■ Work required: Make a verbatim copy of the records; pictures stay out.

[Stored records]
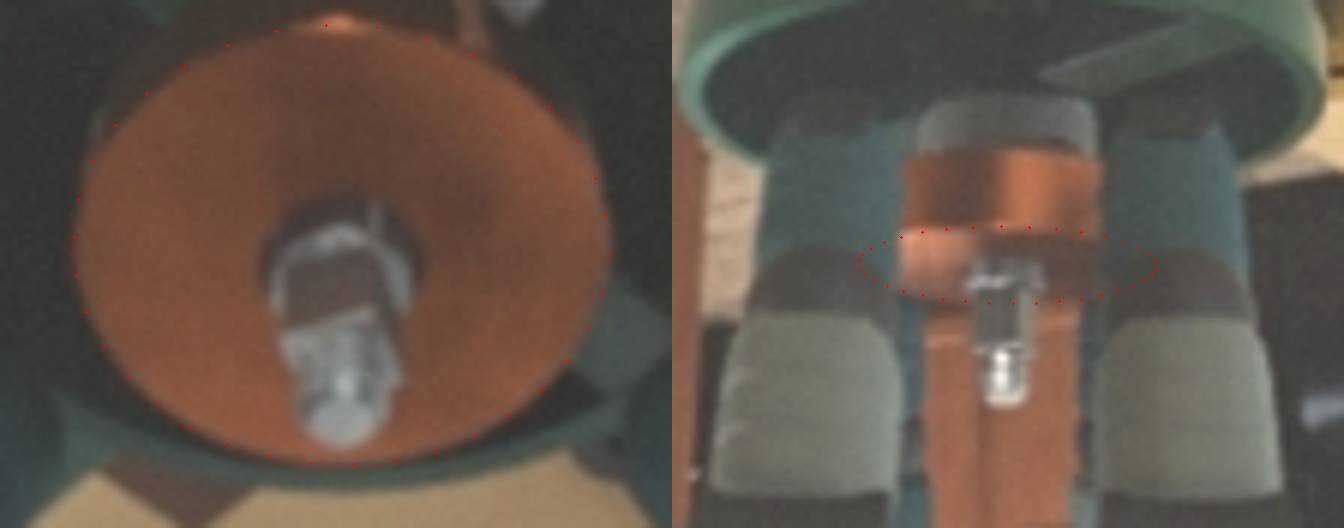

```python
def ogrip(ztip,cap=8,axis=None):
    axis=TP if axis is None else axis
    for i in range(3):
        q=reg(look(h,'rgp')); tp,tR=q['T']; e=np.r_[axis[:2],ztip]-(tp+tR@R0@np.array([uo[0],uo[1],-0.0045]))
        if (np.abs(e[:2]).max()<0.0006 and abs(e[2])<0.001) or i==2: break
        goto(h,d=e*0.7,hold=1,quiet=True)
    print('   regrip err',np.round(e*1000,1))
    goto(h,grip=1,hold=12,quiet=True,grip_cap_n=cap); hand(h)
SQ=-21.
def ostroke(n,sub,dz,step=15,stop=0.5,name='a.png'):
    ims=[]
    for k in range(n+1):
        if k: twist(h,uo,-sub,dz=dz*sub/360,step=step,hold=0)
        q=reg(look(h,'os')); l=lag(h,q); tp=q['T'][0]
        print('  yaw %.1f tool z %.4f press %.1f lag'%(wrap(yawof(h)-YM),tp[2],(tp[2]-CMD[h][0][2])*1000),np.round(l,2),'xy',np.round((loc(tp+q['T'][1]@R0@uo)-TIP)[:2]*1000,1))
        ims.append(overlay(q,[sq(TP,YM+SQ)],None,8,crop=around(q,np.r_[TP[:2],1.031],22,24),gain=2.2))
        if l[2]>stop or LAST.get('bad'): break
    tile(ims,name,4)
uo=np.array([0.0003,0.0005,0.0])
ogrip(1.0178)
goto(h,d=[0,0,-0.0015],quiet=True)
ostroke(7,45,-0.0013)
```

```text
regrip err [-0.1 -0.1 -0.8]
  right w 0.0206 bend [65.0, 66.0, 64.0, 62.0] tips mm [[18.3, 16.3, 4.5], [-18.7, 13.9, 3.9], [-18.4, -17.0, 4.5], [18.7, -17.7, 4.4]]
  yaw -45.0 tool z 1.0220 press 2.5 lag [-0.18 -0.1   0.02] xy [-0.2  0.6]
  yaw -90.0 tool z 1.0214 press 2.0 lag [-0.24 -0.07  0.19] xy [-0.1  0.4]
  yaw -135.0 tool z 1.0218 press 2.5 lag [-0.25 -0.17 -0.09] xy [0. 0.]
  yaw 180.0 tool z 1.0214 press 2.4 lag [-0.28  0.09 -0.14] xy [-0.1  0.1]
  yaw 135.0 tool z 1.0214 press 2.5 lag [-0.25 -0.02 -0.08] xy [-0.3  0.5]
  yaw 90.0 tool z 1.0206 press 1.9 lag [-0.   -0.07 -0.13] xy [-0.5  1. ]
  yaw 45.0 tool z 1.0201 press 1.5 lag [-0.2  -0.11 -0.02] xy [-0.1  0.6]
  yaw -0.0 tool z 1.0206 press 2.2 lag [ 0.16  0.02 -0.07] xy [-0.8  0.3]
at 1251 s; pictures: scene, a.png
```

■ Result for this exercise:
```python
def ogrip(ztip,cap=8,axis=None):
    axis=TP if axis is None else axis
    for i in range(3):
        q=reg(look(h,'rgp')); tp,tR=q['T']; e=np.r_[axis[:2],ztip]-(tp+tR@R0@np.array([uo[0],uo[1],-0.0045]))
        if (np.abs(e[:2]).max()<0.0006 and abs(e[2])<0.001) or i==2: break
        goto(h,d=e*0.7,hold=1,quiet=True)
    print('   regrip err',np.round(e*1000,1))
    goto(h,grip=1,hold=12,quiet=True,grip_cap_n=cap); hand(h)
SQ=-21.
def ostroke(n,sub,dz,step=15,stop=0.5,name='a.png'):
    ims=[]
    for k in range(n+1):
        if k: twist(h,uo,-sub,dz=dz*sub/360,step=step,hold=0)
        q=reg(look(h,'os')); l=lag(h,q); tp=q['T'][0]
        print('  yaw %.1f tool z %.4f press %.1f lag'%(wrap(yawof(h)-YM),tp[2],(tp[2]-CMD[h][0][2])*1000),np.round(l,2),'xy',np.round((loc(tp+q['T'][1]@R0@uo)-TIP)[:2]*1000,1))
        ims.append(overlay(q,[sq(TP,YM+SQ)],None,8,crop=around(q,np.r_[TP[:2],1.031],22,24),gain=2.2))
        if l[2]>stop or LAST.get('bad'): break
    tile(ims,name,4)
uo=np.array([0.0003,0.0005,0.0])
ogrip(1.0178)
goto(h,d=[0,0,-0.0015],quiet=True)
ostroke(7,45,-0.0013)
```

```text
regrip err [-0.1 -0.1 -0.8]
  right w 0.0206 bend [65.0, 66.0, 64.0, 62.0] tips mm [[18.3, 16.3, 4.5], [-18.7, 13.9, 3.9], [-18.4, -17.0, 4.5], [18.7, -17.7, 4.4]]
  yaw -45.0 tool z 1.0220 press 2.5 lag [-0.18 -0.1   0.02] xy [-0.2  0.6]
  yaw -90.0 tool z 1.0214 press 2.0 lag [-0.24 -0.07  0.19] xy [-0.1  0.4]
  yaw -135.0 tool z 1.0218 press 2.5 lag [-0.25 -0.17 -0.09] xy [0. 0.]
  yaw 180.0 tool z 1.0214 press 2.4 lag [-0.28  0.09 -0.14] xy [-0.1  0.1]
  yaw 135.0 tool z 1.0214 press 2.5 lag [-0.25 -0.02 -0.08] xy [-0.3  0.5]
  yaw 90.0 tool z 1.0206 press 1.9 lag [-0.   -0.07 -0.13] xy [-0.5  1. ]
  yaw 45.0 tool z 1.0201 press 1.5 lag [-0.2  -0.11 -0.02] xy [-0.1  0.6]
  yaw -0.0 tool z 1.0206 press 2.2 lag [ 0.16  0.02 -0.07] xy [-0.8  0.3]
at 1251 s; pictures: scene, a.png
```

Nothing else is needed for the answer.